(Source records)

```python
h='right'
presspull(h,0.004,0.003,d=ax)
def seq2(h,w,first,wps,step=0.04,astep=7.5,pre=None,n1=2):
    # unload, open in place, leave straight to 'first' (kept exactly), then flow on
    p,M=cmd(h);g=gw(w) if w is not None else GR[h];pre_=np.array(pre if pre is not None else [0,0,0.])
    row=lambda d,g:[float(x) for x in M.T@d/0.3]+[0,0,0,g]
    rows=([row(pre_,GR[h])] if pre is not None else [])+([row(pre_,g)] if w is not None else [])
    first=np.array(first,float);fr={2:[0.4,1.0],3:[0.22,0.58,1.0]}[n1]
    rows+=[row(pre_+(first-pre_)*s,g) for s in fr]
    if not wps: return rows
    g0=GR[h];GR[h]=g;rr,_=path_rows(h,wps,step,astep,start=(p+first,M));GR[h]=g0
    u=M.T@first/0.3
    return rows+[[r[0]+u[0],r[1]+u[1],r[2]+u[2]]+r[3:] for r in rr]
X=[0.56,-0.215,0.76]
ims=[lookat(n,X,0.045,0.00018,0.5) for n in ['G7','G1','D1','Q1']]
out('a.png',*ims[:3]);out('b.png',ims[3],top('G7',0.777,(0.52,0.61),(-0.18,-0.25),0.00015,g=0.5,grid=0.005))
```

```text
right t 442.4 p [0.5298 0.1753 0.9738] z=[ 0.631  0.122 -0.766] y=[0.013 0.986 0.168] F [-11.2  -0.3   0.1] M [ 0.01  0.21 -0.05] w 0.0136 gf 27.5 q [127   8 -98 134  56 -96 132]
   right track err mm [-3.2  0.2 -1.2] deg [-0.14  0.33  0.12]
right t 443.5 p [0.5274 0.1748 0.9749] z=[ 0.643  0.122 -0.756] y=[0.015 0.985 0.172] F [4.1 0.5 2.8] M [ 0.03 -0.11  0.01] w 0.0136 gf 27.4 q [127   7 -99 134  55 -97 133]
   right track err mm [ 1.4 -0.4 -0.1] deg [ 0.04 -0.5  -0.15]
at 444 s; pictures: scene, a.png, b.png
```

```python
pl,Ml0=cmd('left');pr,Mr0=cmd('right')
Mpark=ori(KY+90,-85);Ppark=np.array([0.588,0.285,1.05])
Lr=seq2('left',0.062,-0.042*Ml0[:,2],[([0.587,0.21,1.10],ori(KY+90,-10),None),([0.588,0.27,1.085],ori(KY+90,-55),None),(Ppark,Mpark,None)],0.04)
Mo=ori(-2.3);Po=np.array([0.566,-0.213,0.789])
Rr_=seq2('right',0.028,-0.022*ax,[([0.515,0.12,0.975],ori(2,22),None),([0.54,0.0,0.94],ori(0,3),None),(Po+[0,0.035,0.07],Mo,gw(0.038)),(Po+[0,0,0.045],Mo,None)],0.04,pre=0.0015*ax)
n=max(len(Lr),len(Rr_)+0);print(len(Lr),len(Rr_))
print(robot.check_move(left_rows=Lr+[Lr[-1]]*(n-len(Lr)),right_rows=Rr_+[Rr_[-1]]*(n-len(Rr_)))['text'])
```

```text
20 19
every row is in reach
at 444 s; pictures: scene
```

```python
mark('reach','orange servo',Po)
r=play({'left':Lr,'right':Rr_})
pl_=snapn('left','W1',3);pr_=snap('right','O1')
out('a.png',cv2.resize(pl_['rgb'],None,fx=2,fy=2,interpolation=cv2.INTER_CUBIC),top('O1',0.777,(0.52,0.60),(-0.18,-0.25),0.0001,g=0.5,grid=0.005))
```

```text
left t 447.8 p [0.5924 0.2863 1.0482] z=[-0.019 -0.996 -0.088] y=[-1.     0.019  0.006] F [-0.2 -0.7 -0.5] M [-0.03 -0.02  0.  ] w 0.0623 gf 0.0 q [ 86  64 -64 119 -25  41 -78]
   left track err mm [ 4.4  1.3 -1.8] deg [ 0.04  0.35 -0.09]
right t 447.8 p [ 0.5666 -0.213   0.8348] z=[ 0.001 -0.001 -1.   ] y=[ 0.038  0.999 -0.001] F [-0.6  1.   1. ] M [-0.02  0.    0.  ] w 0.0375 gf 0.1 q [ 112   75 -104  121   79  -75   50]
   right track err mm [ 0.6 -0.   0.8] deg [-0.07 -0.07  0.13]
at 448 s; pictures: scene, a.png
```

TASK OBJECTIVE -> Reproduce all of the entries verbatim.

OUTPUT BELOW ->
```python
h='right'
presspull(h,0.004,0.003,d=ax)
def seq2(h,w,first,wps,step=0.04,astep=7.5,pre=None,n1=2):
    # unload, open in place, leave straight to 'first' (kept exactly), then flow on
    p,M=cmd(h);g=gw(w) if w is not None else GR[h];pre_=np.array(pre if pre is not None else [0,0,0.])
    row=lambda d,g:[float(x) for x in M.T@d/0.3]+[0,0,0,g]
    rows=([row(pre_,GR[h])] if pre is not None else [])+([row(pre_,g)] if w is not None else [])
    first=np.array(first,float);fr={2:[0.4,1.0],3:[0.22,0.58,1.0]}[n1]
    rows+=[row(pre_+(first-pre_)*s,g) for s in fr]
    if not wps: return rows
    g0=GR[h];GR[h]=g;rr,_=path_rows(h,wps,step,astep,start=(p+first,M));GR[h]=g0
    u=M.T@first/0.3
    return rows+[[r[0]+u[0],r[1]+u[1],r[2]+u[2]]+r[3:] for r in rr]
X=[0.56,-0.215,0.76]
ims=[lookat(n,X,0.045,0.00018,0.5) for n in ['G7','G1','D1','Q1']]
out('a.png',*ims[:3]);out('b.png',ims[3],top('G7',0.777,(0.52,0.61),(-0.18,-0.25),0.00015,g=0.5,grid=0.005))
```

```text
right t 442.4 p [0.5298 0.1753 0.9738] z=[ 0.631  0.122 -0.766] y=[0.013 0.986 0.168] F [-11.2  -0.3   0.1] M [ 0.01  0.21 -0.05] w 0.0136 gf 27.5 q [127   8 -98 134  56 -96 132]
   right track err mm [-3.2  0.2 -1.2] deg [-0.14  0.33  0.12]
right t 443.5 p [0.5274 0.1748 0.9749] z=[ 0.643  0.122 -0.756] y=[0.015 0.985 0.172] F [4.1 0.5 2.8] M [ 0.03 -0.11  0.01] w 0.0136 gf 27.4 q [127   7 -99 134  55 -97 133]
   right track err mm [ 1.4 -0.4 -0.1] deg [ 0.04 -0.5  -0.15]
at 444 s; pictures: scene, a.png, b.png
```

```python
pl,Ml0=cmd('left');pr,Mr0=cmd('right')
Mpark=ori(KY+90,-85);Ppark=np.array([0.588,0.285,1.05])
Lr=seq2('left',0.062,-0.042*Ml0[:,2],[([0.587,0.21,1.10],ori(KY+90,-10),None),([0.588,0.27,1.085],ori(KY+90,-55),None),(Ppark,Mpark,None)],0.04)
Mo=ori(-2.3);Po=np.array([0.566,-0.213,0.789])
Rr_=seq2('right',0.028,-0.022*ax,[([0.515,0.12,0.975],ori(2,22),None),([0.54,0.0,0.94],ori(0,3),None),(Po+[0,0.035,0.07],Mo,gw(0.038)),(Po+[0,0,0.045],Mo,None)],0.04,pre=0.0015*ax)
n=max(len(Lr),len(Rr_)+0);print(len(Lr),len(Rr_))
print(robot.check_move(left_rows=Lr+[Lr[-1]]*(n-len(Lr)),right_rows=Rr_+[Rr_[-1]]*(n-len(Rr_)))['text'])
```

```text
20 19
every row is in reach
at 444 s; pictures: scene
```

```python
mark('reach','orange servo',Po)
r=play({'left':Lr,'right':Rr_})
pl_=snapn('left','W1',3);pr_=snap('right','O1')
out('a.png',cv2.resize(pl_['rgb'],None,fx=2,fy=2,interpolation=cv2.INTER_CUBIC),top('O1',0.777,(0.52,0.60),(-0.18,-0.25),0.0001,g=0.5,grid=0.005))
```

```text
left t 447.8 p [0.5924 0.2863 1.0482] z=[-0.019 -0.996 -0.088] y=[-1.     0.019  0.006] F [-0.2 -0.7 -0.5] M [-0.03 -0.02  0.  ] w 0.0623 gf 0.0 q [ 86  64 -64 119 -25  41 -78]
   left track err mm [ 4.4  1.3 -1.8] deg [ 0.04  0.35 -0.09]
right t 447.8 p [ 0.5666 -0.213   0.8348] z=[ 0.001 -0.001 -1.   ] y=[ 0.038  0.999 -0.001] F [-0.6  1.   1. ] M [-0.02  0.    0.  ] w 0.0375 gf 0.1 q [ 112   75 -104  121   79  -75   50]
   right track err mm [ 0.6 -0.   0.8] deg [-0.07 -0.07  0.13]
at 448 s; pictures: scene, a.png
```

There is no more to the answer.